Amazon Partners With Fox for First Foray Into Movie Biz

Corporate giants teaming up to adapt The Stolen Child.

by | February 25, 2008 | Comments

Not satisfied with being your one-stop shop for nearly everything under the sun, Amazon.com is moving into the movie business.

Variety reports that the online retailer has joined forces with 20th Century Fox to bring Keith Donohue’s novel The Stolen Child to theaters. Amazon optioned the book in 2006, but Ron Nyswaner‘s script wasn’t finished before the writers’ strike hit, so the project went on hold; now that Nyswaner (Philadelphia, The Painted Veil) is free to finish his adaptation, the wheels are again in motion. From the article:

Donohue’s debut novel revolves around a man who was kidnapped by hobgoblins as a boy and replaced by a look-alike imposter. Book follows both versions of the character as they struggle through their new lives and environments.

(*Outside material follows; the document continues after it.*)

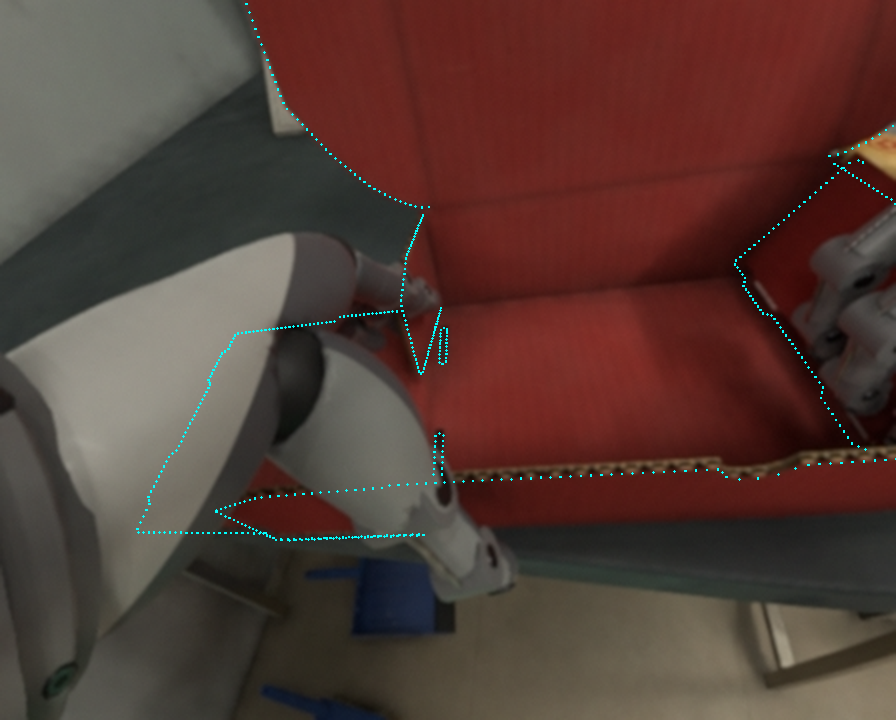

According to Variety, Amazon won’t actually be financing Child — that responsibility will be shouldered by Fox — but has instead agreed to “heavily push the pic across its stable of websites,” including the IMDb. The article notes that Amazon’s sites accrued 59 million visitors in January.

Interestingly, Amazon doesn’t even have a head of film development; instead, an array of “executives across multiple divisions” will be responsible for shepherding The Stolen Child, in conjunction with Fox’s Marc Platt, who produced The Seeker: The Dark Is Rising last year.